低い声でうなり、なにやら考え事をしている様子だ。
「んー……」
「ひ、日影さん? どうしたんですか……? あの、そんなに見つめられると、私……」
「な、なんだよ、ガン飛ばしてるのか? け、喧嘩なんかしないぞ、アンタをケガさせたら悪いしなっ! 怖がってるワケじゃないからなっ!」
「チィ」
(サキは思っていることと言っていることが逆になる呪いを以下略)
「なぁお前ら。ハワイ旅行とか興味ねぇか?」
「「ハワイ……?」」
キョトンとした様子で、ましろとサキが首を傾げる。
日影は、この二人をハワイ旅行に誘うつもりらしい。
先ほどのマモノ対策室十字市支部でのやりとりを二人に説明する。
「……というワケなんだが、どうだ? 狭山は空自の飛行機を借り上げるらしいし、いなずまちゃんも一緒に行けると思うぞ」
「あ、アンタの上司どういう性格してるんだ……」
「そ、それよりっ! わたしは行きたい、行ってみたいです……! サキちゃんやいなずまちゃん、日影さんと一緒に旅行……!」
「あー、ましろが言うなら仕方ないなぁ……。

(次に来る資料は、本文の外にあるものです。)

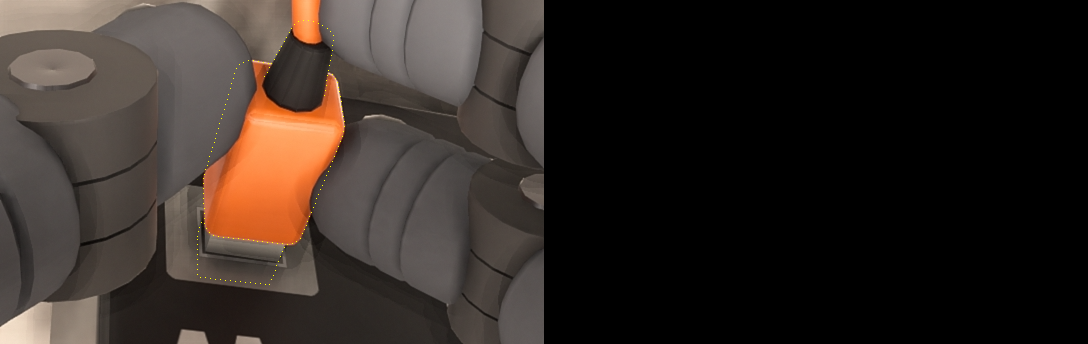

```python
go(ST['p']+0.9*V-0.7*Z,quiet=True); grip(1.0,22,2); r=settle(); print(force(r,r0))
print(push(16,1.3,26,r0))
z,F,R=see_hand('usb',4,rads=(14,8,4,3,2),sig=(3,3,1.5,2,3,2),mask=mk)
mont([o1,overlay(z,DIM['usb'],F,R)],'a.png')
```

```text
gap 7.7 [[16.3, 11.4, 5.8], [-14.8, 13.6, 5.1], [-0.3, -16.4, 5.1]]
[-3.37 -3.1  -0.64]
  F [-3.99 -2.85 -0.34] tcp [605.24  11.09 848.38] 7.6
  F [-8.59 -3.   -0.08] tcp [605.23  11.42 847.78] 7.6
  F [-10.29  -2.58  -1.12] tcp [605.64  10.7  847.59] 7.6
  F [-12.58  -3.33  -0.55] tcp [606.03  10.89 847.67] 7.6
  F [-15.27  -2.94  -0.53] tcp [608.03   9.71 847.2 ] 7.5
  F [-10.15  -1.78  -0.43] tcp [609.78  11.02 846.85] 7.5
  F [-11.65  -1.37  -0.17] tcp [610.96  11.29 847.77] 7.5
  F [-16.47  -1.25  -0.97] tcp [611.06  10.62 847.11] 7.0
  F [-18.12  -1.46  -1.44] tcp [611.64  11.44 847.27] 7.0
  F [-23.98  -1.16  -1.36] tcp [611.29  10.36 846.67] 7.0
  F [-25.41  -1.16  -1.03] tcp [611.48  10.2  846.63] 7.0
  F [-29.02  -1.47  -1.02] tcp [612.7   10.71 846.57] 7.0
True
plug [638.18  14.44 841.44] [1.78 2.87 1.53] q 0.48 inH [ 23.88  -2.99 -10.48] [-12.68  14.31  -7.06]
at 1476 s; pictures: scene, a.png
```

この子、気弱そうに見えて意外と押しが強いからなぁ……」
「よっしゃ決まりだな。狭山にはオレから伝えておく。日程とかは追って連絡するぜ」
「はい……! 楽しみにしてますね……!」
「今更だけど、ウチら、とんでもない奴らと知り合っちゃったなぁ……」
こうして、ハワイ旅行に参加する人数は合わせて十三人と一匹となった。